Запах гостя — не то собачий, не то лошадиный — наполнил маленькую палатку.
— Где? — прорычал голос из темноты.— Где он? Ахкеймион понял, что скюльвенд спрашивает о Келлхусе,—
то ли по его интонации, то ли потому, что сам он ни о ком другом думать не мог. Все искали Келлхуса, даже те, кто его не знал.
— Яне...
— Врешь! Ты всегда с ним. Ты защищаешь его, я знаю!
— Прошу тебя...— задыхаясь, прошептал Ахкеймион.
Он пытался приподняться и откашляться. Хора стала невыносимо тяжелой. Казалось, что его сердце сейчас выскочит из груди. Он ощущал, как зудит кожа вокруг правого соска — так кожа начинает превращаться в соль. Он подумал о Каритусале, о давно уже мертвом Гешрунни, державшем хору над его рукой в «Прокаженном». Странно, но у этой хоры другой... вкус.
«Я и не думал бежать».
Тень в ярости наклонилась над ним. Хотя в слабом свете луны проступал лишь силуэт, Ахкеймион четко видел скюльвенда глазами своей души: перетянутые ремнями руки, пальцы, способные сломать шею, лицо, искаженное смертельной ненавистью.

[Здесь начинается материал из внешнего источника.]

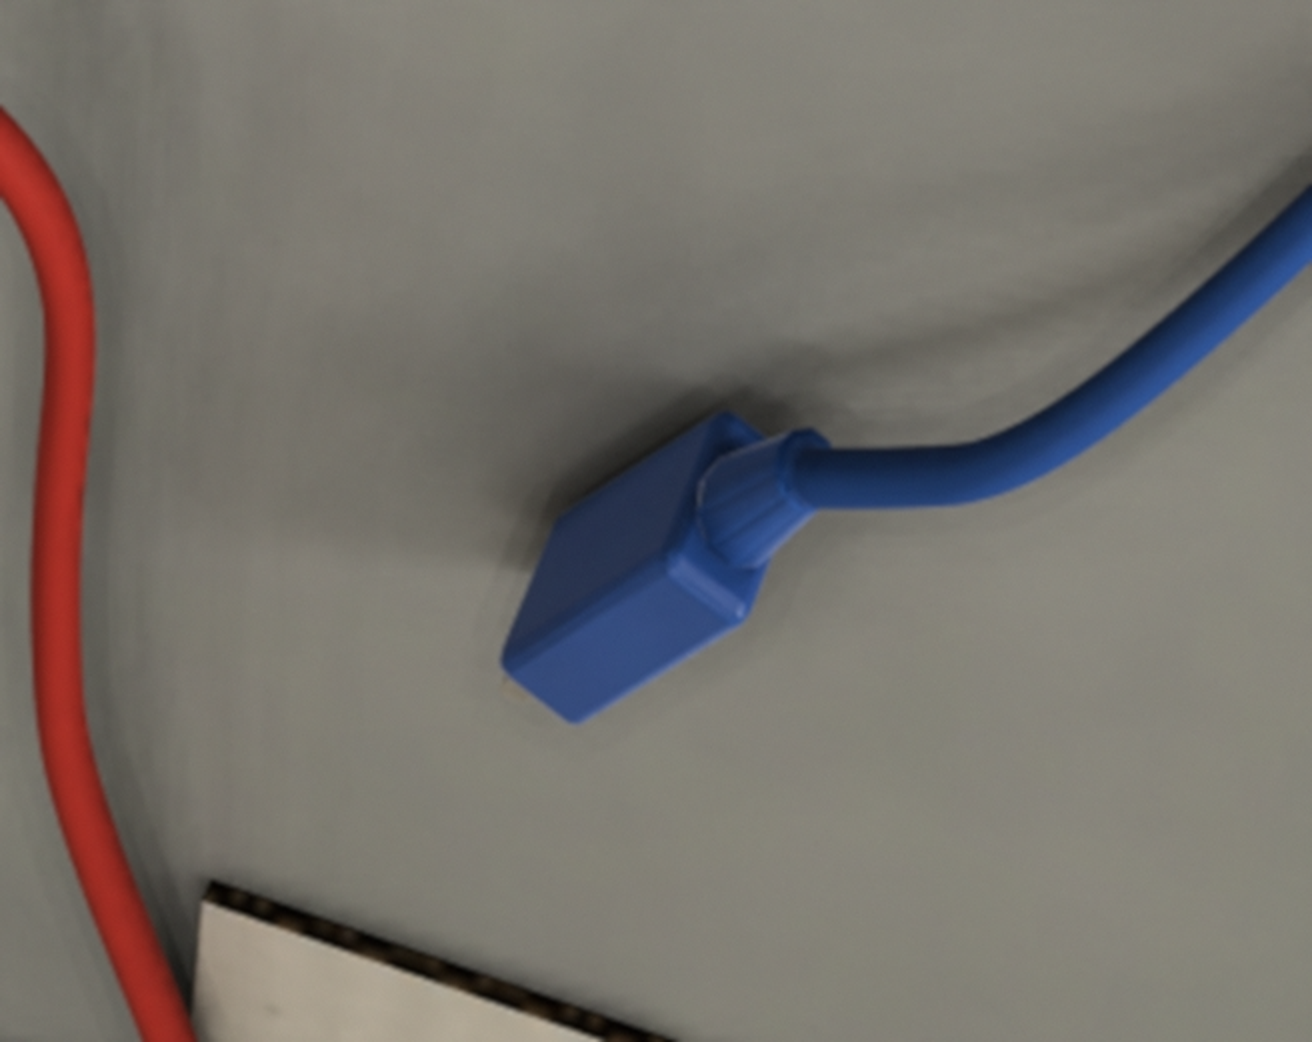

— Второй раз спрашивать не стану. Что происходит?
«Не впадай в панику, старый дурак».
— Думаешь,— выговорил Ахкеймион,— я предам его? Думаешь, я ценю свою жизнь выше его жизни?
Эти слова были рождены отчаянием, а не уверенностью. Ахкеймион сам им не верил. Но они заставили скюльвенда остановиться.
Мгновение нависающей тьмы. Затем варвар сказал:
— Тогда я предлагаю сделку... обмен.
С чего такая внезапная перемена? И голос... неужели его голос и правда дрогнул? Скюльвенд резко убрал хору, зажав ее в кулак, как ребенок прячет свою игрушку. Ахкеймион едва не вскрикнул от облегчения. Он лежал, тяжело дыша, все еще перепуганный и ошеломленный. Тень неподвижно взирала на него.